What was it you said he said about the desert?
The way it looks like underwater, only without the water,
— the different names for bloom.
The child to my right, not yet 10, and thinking how to make a buck.
His approach, like mine at that age, buying baseball cards and, like all of us,
collecting the names of strangers for later use. He played machine pitch.
I smiled at the red that only a uniform can be.

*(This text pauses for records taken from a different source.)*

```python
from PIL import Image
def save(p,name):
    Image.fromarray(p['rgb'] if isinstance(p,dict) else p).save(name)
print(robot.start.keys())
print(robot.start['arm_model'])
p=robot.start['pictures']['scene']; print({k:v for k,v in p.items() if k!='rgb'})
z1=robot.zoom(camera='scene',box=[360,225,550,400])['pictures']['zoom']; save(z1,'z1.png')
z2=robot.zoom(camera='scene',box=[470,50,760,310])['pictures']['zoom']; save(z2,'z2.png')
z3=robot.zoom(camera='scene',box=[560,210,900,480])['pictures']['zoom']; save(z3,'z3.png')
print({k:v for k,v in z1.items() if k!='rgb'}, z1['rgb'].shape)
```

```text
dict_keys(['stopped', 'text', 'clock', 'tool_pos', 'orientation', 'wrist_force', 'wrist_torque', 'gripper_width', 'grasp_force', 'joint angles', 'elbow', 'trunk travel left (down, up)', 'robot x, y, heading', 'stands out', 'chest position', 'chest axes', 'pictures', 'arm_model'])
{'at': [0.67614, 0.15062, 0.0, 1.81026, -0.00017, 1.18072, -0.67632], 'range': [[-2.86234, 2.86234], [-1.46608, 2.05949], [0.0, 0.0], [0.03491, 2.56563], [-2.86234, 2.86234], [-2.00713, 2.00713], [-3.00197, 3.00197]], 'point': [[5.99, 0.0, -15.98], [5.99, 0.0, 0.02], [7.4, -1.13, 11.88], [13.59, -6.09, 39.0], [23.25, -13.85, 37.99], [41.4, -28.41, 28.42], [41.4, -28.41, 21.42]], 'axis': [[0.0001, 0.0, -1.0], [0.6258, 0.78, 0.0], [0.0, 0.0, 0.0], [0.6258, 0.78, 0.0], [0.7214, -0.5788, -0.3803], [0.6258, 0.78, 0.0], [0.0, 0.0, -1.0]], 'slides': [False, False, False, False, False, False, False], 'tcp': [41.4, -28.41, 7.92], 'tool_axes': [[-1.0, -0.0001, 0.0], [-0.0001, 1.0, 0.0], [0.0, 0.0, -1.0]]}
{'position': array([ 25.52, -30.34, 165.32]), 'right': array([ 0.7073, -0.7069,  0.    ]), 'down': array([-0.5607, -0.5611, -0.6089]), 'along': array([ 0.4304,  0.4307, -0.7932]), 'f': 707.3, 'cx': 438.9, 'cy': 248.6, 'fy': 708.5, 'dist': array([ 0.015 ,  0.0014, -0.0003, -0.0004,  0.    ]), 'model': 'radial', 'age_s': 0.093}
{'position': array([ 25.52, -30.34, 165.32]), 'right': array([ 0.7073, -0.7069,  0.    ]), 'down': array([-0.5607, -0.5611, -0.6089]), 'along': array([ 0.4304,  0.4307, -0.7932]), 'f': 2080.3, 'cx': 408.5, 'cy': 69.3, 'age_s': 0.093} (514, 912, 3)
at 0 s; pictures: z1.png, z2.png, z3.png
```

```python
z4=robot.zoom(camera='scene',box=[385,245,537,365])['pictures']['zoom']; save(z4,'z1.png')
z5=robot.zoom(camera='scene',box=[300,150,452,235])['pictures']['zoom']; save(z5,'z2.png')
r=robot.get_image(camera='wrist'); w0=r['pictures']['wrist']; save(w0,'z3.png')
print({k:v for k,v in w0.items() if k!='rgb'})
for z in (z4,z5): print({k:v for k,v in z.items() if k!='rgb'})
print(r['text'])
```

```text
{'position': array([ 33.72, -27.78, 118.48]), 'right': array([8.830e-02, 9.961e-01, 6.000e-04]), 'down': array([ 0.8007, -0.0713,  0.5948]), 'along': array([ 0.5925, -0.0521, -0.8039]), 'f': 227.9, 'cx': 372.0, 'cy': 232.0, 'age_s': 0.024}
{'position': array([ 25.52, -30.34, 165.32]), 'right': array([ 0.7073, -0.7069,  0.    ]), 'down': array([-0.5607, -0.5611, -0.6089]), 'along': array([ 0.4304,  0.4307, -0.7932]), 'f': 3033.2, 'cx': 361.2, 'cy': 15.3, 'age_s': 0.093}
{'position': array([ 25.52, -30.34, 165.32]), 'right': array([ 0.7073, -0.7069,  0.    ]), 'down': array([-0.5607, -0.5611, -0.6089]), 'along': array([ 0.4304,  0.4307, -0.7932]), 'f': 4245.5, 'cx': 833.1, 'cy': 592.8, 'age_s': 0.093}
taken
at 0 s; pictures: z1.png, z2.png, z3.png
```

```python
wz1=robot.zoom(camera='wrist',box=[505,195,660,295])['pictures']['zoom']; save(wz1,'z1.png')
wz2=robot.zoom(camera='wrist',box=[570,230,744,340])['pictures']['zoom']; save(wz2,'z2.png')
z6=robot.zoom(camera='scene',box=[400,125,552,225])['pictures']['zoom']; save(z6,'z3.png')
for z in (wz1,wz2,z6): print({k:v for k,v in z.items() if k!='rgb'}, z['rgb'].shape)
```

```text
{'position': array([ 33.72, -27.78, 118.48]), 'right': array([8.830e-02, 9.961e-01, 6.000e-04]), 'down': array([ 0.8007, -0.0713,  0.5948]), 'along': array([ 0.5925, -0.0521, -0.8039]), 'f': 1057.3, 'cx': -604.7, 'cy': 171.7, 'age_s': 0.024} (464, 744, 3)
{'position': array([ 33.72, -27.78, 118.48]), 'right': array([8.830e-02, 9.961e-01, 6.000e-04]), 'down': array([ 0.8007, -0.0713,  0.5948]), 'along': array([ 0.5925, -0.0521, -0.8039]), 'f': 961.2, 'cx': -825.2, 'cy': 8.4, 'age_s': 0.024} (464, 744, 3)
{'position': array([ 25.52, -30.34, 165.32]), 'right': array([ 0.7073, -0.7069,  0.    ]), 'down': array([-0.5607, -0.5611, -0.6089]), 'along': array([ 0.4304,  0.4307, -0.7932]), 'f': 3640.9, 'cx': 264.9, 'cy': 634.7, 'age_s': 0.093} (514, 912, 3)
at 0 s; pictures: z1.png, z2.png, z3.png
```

The man stood needle distance from a towering cactus,
a phone a sentinel between them. Blossoms beginning
from its royal crown.
Here, there are
ten thousand ways
to see.
Hills hear moonlight just like mountains do. Strange this
costume that the trees wear.
Wannabe fever tree.
Yesterday, we drove through desolation. A place
that turned people into tumbleweeds.
Another night where
they said to expect snow and, well,
mud instead.
A pine tree looks
made by a feather or a brush. Needles
on the ground as long as an evening.
Waking up today is like any other
First the pond sings.
There’s a tree here that no one can name.
Hair like fire in winter.
Golden, unadorned.
If I could move like light’s
imprecise brush, doctoring the edges
of the sky, softening.
Snow field and a white calf,
patrolling as if uniformed.
Sun hung high overhead so its’ puddling black
is the only sign of movement.
Some feline with a name like Georgia and wrists
like your mother left these prints in the snow. I’d follow
them, but I wouldn’t want to get there if waiting
was just the middle of their story.
So far I’ve seen the sun fall
into the crown of a ponderosa
day after day.
It’s morning, for certain.
Yet, the color
is all wrong.
In that opaque purple — pre-dawn — house lights on, just
so. Out the window I swear I see a new mountain:
hunched and protruding, only it’s my reflection.
I wish I’d chosen other words.
Hi! It’s been a few weeks. I’ve been travelling around the Southwest for family and work. Unfortunately, it made writing a bit less predictable, but I logged a handful of observations over the last 12 days that made me want to try an experiment in form. I was recently reading Braided Creek: A Conversation in Poetry by Jim Harrison and Ted Kooser. This poetic conversation is a volley of short observations, stanzas, turns of phrase that somehow builds to compounding effect. When I looked back at my notebook for the last two weeks, there was a lot of nonsense, but then there were some nuggets of something here and there. I decided to try and put them all together in a sequence of sorts.
I recently talked with my dad about how much I love the sound of an orchestra tuning before they play a piece—in some ways, this piece is after that effect.
I spent a fair amount of time at my mom’s art show in Arizona, which likely inspired the “ten thousand ways to see” part. Also, this Daylight Savings Time has been weirdly pronounced which is likely a catalyst for all the morning and evening imagery.
Because of the length and the stutter step nature of this piece, I’m not going to do a recording for this one. Sorry :)



With gratitude,
An ocean without the water. So good.
Loved the new form. I felt like I had a full snapshot of the travels. I can’t tell if it’s the mood I’m feeling or lifted from the poem, but I read two travel poems in a row and both had this palpable sense of longing. It felt like stretching to try and see over the horizon but it was the same line everyday. Really powerful.